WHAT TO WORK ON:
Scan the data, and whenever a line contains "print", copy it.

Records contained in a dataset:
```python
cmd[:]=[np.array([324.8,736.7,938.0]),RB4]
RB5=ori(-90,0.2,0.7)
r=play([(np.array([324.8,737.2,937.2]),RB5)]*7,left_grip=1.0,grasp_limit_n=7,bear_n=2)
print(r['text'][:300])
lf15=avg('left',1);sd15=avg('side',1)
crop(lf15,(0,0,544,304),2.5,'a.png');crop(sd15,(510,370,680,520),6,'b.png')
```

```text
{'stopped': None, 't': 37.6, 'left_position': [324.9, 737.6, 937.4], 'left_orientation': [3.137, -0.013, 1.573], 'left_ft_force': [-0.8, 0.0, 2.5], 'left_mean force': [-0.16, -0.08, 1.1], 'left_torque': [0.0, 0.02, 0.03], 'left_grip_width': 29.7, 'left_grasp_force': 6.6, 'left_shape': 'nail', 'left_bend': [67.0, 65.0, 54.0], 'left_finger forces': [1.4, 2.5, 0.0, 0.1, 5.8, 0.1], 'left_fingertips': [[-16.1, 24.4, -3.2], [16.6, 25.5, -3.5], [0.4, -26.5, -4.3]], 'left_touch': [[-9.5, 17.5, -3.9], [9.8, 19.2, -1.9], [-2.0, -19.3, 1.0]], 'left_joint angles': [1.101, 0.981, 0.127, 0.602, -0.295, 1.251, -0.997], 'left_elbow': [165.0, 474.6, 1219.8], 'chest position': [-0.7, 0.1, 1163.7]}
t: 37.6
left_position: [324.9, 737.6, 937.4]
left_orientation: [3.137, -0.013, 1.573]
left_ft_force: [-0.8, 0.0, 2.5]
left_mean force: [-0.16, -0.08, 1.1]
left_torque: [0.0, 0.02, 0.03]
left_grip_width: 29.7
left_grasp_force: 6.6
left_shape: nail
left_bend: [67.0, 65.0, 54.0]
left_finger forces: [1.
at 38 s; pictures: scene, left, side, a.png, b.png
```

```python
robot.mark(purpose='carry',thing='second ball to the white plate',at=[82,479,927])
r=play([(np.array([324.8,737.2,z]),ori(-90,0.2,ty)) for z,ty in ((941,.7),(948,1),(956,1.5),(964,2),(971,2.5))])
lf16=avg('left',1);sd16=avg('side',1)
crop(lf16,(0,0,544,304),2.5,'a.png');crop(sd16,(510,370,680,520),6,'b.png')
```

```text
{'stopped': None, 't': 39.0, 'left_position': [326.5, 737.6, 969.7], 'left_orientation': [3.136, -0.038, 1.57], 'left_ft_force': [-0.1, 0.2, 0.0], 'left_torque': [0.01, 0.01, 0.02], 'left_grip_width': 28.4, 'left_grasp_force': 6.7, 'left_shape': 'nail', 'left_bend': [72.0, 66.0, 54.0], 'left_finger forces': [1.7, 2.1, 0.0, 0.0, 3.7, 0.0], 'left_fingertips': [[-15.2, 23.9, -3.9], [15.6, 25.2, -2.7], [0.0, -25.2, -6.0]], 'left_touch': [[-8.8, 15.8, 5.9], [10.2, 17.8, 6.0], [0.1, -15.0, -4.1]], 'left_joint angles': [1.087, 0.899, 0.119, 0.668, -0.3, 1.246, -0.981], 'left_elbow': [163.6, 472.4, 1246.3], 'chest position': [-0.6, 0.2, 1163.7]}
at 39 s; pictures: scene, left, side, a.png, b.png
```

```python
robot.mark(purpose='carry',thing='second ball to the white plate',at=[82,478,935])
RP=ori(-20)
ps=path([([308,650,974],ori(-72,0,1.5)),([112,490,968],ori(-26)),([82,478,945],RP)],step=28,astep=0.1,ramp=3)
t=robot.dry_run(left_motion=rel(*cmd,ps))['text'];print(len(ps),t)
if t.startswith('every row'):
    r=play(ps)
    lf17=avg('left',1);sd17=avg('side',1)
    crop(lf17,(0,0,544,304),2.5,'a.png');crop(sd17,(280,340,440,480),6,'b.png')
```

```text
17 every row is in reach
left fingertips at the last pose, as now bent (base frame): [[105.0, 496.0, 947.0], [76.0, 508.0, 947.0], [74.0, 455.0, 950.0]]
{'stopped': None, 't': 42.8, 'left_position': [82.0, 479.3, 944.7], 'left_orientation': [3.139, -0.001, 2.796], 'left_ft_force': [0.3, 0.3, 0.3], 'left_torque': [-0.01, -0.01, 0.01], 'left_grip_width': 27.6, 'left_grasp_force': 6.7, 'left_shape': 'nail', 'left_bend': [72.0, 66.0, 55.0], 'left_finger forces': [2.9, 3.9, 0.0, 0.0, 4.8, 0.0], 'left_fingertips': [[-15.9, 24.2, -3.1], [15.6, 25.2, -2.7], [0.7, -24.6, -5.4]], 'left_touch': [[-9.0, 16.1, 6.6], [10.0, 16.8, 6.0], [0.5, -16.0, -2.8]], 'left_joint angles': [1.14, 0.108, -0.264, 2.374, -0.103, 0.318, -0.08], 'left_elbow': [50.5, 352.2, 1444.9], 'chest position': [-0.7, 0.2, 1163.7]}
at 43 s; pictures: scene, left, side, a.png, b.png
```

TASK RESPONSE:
print(r['text'][:300])
t=robot.dry_run(left_motion=rel(*cmd,ps))['text'];print(len(ps),t)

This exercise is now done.